Failing at Farming

I am coming to grips with the fact that I will never make a good homesteader.  For any God’s sake! I am bipolar! I hibernate part of every year like a bear.  I don’t get dressed, clean or even do basic personal hygiene let alone take care of animals and plants.  Sure I do great when dysthymic or hypomanic and fabulously when full blown manic.  But I spend the majority of my time fighting the depression and doing nothing.  Any kind of responsibility is just a disaster waiting to happen.  I”m feeling really bad about flaking out on the community garden.  It was my responsibility to mow and make sure people were maintaining their plots.  I couldn’t even maintain my own plot.  Now they are fighting being shut down for being unkempt.  I am pretty sure they got a stay of execution, but with no help from me.  Luckily there was a strong personality waiting in the wings who stepped up when the need arose. My abdication.  My admittance to being a huge failure-again.  Kind-of admittance.  I told everyone I was sick and having surgery, and then of course I was recovering from said imaginary surgery.  Guilty feelings here.  It just seemed so much easier than advertising by email and facebook that I am bipolar and struggling again with an all-consuming depression and barely holding onto my sanity.  I know people who suffer from mental illness speak of the stigma found in society towards the mentally ill.  I think I hold that stigma myself.  I have gone to great lengths to avoid telling people about my illness, I am in hiding.

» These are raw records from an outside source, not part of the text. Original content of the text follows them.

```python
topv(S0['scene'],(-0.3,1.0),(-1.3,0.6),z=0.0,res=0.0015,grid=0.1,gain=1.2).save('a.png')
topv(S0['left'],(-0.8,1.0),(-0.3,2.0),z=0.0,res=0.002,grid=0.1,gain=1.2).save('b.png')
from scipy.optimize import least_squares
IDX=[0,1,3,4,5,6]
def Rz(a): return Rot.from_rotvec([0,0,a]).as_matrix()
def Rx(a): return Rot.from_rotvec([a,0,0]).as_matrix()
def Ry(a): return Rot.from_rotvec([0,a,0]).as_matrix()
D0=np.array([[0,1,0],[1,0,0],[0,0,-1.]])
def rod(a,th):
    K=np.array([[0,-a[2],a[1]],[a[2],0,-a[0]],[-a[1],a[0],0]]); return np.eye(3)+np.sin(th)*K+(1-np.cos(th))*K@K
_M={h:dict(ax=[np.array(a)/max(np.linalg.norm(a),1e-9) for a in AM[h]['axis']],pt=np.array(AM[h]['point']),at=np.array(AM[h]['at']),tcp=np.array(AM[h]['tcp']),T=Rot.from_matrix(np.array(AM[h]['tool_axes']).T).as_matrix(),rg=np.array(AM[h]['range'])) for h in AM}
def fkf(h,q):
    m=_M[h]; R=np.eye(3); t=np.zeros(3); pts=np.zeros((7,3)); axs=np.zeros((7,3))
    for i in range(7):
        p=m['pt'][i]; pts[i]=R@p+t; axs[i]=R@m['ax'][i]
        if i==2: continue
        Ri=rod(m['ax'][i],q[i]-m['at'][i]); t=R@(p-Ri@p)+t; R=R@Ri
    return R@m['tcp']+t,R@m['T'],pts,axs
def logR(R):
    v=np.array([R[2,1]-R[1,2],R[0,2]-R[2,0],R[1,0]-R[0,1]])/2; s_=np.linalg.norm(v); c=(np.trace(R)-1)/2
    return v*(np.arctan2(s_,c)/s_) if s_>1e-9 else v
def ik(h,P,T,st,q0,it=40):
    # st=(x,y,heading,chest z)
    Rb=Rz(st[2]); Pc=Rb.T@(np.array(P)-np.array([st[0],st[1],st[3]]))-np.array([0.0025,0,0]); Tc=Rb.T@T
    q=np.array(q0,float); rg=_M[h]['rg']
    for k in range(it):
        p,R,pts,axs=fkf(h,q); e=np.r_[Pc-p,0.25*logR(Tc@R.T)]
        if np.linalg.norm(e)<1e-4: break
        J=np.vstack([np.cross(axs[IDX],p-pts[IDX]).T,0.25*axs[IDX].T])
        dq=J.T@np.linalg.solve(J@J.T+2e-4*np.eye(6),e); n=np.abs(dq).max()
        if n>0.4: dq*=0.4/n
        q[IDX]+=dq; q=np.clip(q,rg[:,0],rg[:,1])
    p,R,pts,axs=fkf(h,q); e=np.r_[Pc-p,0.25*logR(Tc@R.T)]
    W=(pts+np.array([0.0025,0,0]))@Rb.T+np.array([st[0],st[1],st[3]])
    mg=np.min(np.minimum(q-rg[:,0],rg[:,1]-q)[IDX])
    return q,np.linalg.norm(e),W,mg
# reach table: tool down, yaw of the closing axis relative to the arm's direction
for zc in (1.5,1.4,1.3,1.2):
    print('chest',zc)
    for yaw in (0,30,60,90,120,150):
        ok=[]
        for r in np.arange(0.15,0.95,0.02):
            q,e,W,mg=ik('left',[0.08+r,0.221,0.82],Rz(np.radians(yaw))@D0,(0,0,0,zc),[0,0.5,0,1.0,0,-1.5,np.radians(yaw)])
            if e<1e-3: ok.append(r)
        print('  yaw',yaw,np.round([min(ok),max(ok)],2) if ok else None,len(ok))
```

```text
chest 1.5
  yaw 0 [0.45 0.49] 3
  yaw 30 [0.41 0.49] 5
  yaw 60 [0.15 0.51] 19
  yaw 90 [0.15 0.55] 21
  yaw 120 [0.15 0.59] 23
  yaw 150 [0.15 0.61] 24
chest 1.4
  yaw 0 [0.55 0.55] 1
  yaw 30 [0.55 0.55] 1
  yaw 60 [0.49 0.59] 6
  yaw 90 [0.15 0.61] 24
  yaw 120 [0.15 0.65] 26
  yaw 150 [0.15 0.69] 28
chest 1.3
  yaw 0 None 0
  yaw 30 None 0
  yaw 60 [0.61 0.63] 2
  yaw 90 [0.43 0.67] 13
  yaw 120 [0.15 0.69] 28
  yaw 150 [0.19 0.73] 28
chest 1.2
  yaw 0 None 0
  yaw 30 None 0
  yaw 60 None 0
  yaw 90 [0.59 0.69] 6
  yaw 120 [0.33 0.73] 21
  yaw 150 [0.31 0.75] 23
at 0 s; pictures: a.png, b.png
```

2 thoughts on “Failing at Farming

  1. This is absolutely the worst part about being bipolar for me–I want to be responsible and reliable, but it’s impossible. Over time, I’ve come to accept that part of me–mostly. I have to tell everyone that all plans are tentative, I’ll come if I can, I’ll see, etc.

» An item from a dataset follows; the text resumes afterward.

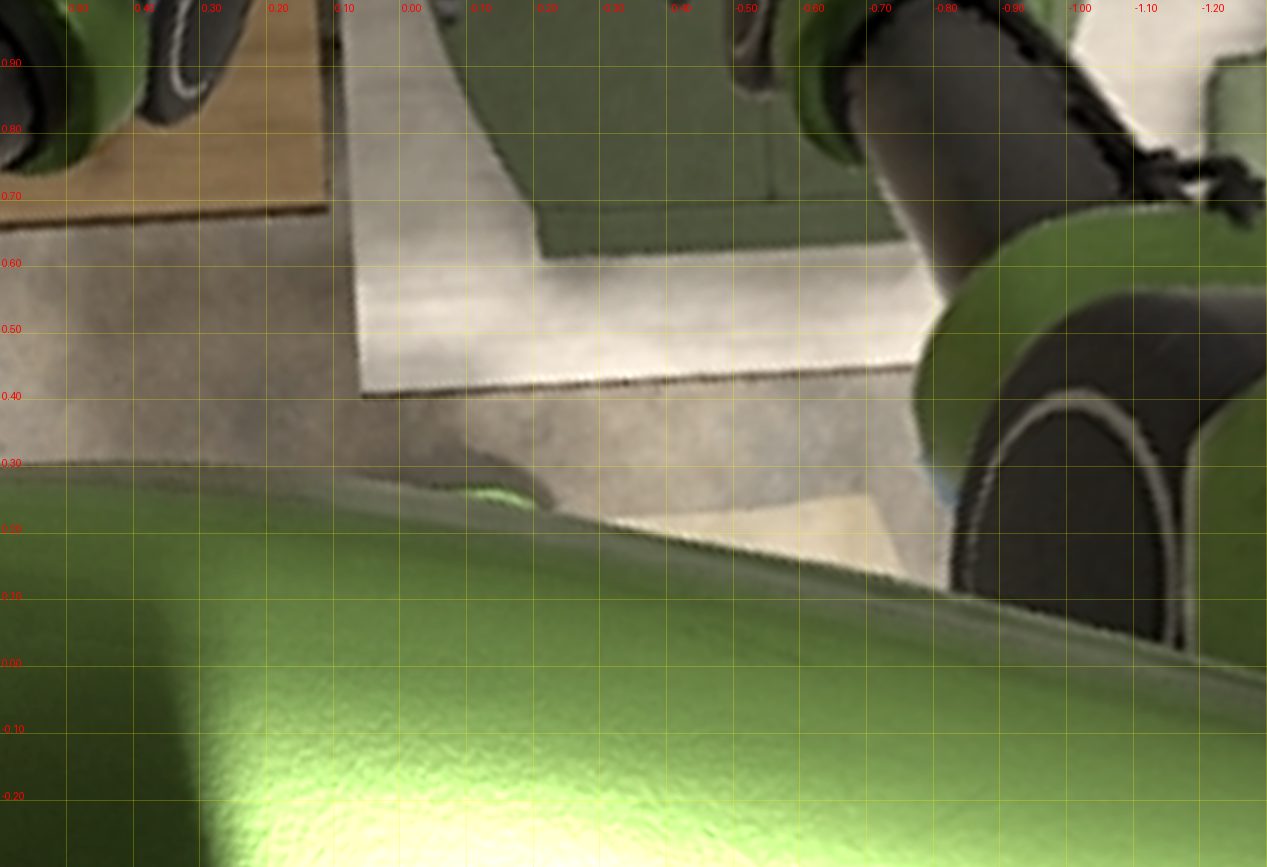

    The hardest tasks are ones that deal with people. In thinking about your community garden, I probably would have been able to weed my own plot *when I felt good*, but *never* get after other people to do the same. No way.

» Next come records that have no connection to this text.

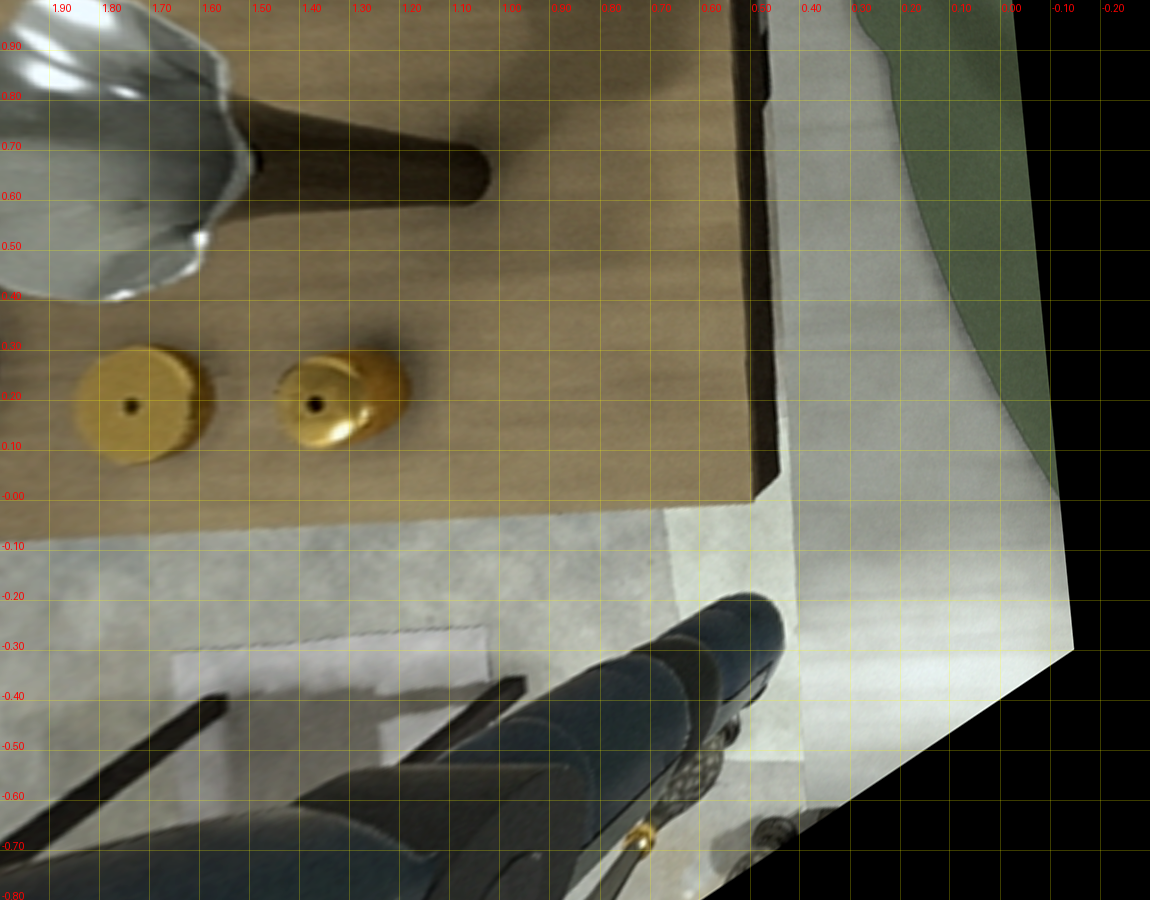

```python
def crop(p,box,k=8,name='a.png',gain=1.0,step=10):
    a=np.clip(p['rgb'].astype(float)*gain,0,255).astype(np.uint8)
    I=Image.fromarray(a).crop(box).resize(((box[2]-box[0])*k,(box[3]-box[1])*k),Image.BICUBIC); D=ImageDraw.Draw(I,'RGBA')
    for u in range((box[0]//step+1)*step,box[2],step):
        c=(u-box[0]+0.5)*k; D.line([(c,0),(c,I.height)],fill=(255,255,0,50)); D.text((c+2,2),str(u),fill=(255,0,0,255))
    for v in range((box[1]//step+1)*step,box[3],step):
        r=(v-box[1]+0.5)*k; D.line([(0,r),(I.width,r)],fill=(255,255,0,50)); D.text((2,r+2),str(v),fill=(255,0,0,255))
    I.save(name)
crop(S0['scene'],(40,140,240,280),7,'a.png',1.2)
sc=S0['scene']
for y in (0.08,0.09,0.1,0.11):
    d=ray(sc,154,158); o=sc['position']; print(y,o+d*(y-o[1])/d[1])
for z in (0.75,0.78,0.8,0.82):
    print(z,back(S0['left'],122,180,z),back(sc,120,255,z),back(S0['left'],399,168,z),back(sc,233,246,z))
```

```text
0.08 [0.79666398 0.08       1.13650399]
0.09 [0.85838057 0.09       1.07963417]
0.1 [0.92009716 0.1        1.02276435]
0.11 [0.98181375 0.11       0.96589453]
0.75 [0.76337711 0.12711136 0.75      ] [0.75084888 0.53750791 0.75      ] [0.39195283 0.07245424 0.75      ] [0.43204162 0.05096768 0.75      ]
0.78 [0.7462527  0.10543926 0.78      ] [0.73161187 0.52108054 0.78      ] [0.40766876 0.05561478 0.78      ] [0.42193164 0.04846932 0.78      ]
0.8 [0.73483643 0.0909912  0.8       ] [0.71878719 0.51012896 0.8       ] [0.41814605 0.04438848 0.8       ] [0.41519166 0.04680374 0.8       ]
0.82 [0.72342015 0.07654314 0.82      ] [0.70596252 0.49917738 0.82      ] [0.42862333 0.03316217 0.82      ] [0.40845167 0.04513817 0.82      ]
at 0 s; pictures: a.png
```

    I decided early on to be “out” about my illness. Most of the time, it helps people understand (or not judge in quite the same way). But the unexpected result is that most people are either struggling with some form of mental illness or know someone who is. They ask questions. Good questions. I figure I’m fighting stigma in my own way.

    Liked by 1 person

    • I think I am ready to begin going public with my bipolar and also to make more of an effort to arrange my life and responsibilities according to how I could feel and not how I am feeling at that second. Thanks so much for your thoughtful comments!